On Tue, Jul 11, 2017, at 01:31 PM, James E Keenan wrote:
> In the last few months ransomware attacks such as WannaCry
> (https://en.wikipedia.org/wiki/WannaCry_ransomware_attack) have had a
> devastating effect on large organizations. Organizations affected
> include one of the largest law firms in the country and one of the
> world's largest advertising agency networks. Such organizations are,
> typically, "Windows shops."
>
> Suppose that you are a sysadmin or other, non-executive-level techie in
> such an organization. You've heard about FreeBSD and OpenBSD and you
> wonder, "Would using these OSes have helped us either resist a
> ransomware attack? Could they help us recover better from such an
> attack?"
I suspect that the use of OpenBSD could help in resisting some software
attacks, but I believe that such resistance has no place in business.

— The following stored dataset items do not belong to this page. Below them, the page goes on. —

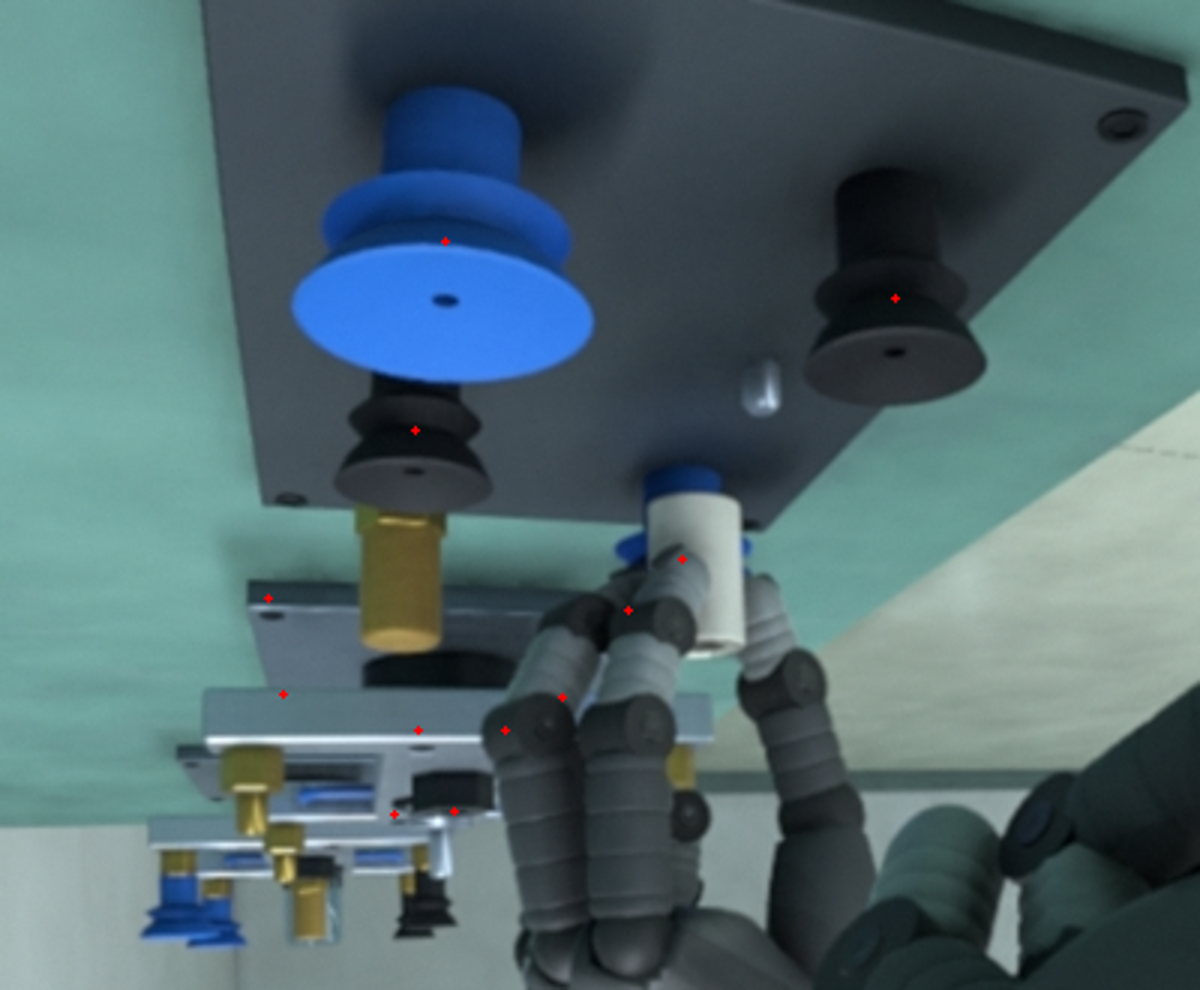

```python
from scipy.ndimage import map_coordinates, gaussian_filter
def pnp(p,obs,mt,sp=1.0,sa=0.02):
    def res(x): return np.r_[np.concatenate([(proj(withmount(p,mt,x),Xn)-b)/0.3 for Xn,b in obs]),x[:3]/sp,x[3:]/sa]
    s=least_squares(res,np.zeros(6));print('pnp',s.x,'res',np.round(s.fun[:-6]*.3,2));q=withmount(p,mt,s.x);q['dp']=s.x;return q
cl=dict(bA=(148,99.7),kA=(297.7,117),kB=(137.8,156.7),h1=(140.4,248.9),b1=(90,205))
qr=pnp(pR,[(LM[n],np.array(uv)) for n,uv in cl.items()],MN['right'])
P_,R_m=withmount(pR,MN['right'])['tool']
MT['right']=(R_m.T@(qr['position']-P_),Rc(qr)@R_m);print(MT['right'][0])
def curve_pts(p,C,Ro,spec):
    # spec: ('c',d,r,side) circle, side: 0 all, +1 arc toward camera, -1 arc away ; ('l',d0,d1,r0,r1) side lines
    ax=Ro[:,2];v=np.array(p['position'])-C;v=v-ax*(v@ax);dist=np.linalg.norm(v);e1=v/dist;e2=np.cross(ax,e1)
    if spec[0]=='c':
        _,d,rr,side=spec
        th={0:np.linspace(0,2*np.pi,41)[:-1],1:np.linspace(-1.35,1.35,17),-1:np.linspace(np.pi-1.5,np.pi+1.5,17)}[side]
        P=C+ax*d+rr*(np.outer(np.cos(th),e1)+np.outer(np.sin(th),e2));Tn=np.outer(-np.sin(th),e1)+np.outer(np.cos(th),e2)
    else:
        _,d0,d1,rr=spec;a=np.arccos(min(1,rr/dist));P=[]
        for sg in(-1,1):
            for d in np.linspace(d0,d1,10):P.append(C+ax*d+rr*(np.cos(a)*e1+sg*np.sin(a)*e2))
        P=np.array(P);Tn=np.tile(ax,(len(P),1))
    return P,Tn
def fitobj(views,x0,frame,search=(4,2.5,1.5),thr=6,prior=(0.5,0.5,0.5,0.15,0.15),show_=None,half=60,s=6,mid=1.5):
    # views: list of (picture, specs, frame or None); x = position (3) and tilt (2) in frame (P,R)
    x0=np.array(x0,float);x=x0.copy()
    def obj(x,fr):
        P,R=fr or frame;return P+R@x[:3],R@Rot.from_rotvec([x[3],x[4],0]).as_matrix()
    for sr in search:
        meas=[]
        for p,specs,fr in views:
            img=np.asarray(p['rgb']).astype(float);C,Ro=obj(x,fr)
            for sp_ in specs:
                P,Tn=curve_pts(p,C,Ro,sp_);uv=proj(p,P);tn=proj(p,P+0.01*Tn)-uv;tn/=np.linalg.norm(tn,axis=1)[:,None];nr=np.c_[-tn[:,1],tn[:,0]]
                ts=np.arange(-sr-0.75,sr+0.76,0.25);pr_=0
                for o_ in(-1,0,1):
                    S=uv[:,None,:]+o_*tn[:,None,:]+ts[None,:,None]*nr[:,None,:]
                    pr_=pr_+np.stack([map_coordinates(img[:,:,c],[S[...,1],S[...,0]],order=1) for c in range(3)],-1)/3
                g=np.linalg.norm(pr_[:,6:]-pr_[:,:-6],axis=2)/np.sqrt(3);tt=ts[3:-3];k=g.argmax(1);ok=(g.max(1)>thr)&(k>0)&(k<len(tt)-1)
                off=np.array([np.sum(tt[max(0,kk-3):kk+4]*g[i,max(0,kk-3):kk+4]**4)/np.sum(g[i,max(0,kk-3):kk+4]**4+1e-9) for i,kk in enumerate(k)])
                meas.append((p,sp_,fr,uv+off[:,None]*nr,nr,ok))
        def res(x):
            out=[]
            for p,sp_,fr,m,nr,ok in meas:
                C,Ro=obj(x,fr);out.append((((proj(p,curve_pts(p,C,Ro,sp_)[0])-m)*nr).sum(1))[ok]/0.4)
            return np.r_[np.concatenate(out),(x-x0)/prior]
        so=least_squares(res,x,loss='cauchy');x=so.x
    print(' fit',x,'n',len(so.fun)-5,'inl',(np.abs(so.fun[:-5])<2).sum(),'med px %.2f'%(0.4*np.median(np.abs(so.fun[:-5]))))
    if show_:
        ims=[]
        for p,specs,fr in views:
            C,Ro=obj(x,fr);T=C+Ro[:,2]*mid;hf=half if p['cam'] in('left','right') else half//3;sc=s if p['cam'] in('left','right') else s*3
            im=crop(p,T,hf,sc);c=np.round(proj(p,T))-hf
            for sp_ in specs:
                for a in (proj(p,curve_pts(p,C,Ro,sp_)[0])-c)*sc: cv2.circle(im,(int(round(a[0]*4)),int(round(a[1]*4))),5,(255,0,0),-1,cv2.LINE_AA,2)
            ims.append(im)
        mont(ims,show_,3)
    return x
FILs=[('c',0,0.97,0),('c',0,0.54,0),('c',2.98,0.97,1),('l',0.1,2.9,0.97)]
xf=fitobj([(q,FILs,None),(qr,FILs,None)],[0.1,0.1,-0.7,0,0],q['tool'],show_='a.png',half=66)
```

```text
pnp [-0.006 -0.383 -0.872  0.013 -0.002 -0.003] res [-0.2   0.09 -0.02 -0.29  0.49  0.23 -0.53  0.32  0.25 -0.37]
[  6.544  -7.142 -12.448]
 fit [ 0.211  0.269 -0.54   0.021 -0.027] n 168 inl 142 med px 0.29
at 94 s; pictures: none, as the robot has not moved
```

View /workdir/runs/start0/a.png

OpenBSD is more correct and simple than Windows, and this is problematic
for business; a "techie" in a large organization is better off using
complex software that breaks a lot; this way, he or she can get stressed
out enough to make his or her bosses happy, he or she can plausibly
blame a vendor when things go wrong, he or she can feel like he or she
is being challenged, and he or she can more easily convince co-workers,
investors, and customers that the company is doing something magic,
difficult, and novel.
What's more, even if these various requirements were to be removed, I
think there would still be no benefit to using correct software in the
context of a large organization because the individual worker is likely
to have been fired or at least moved to a different project before the
value of the correctness would be realized. I find the benefits of
correct of software to come mostly from avoiding bugs rather than from
speeding up the initial writing of the software, so correct software has
no place in large organizations. And, on the other hand, the
consequences of incorrect software are not so bad in the context of
business, especially in the case of ransomware; the techie probably
won't lose any of his or her own data during the incident, so the worst
that might reasonably happen is that he or she will get fired.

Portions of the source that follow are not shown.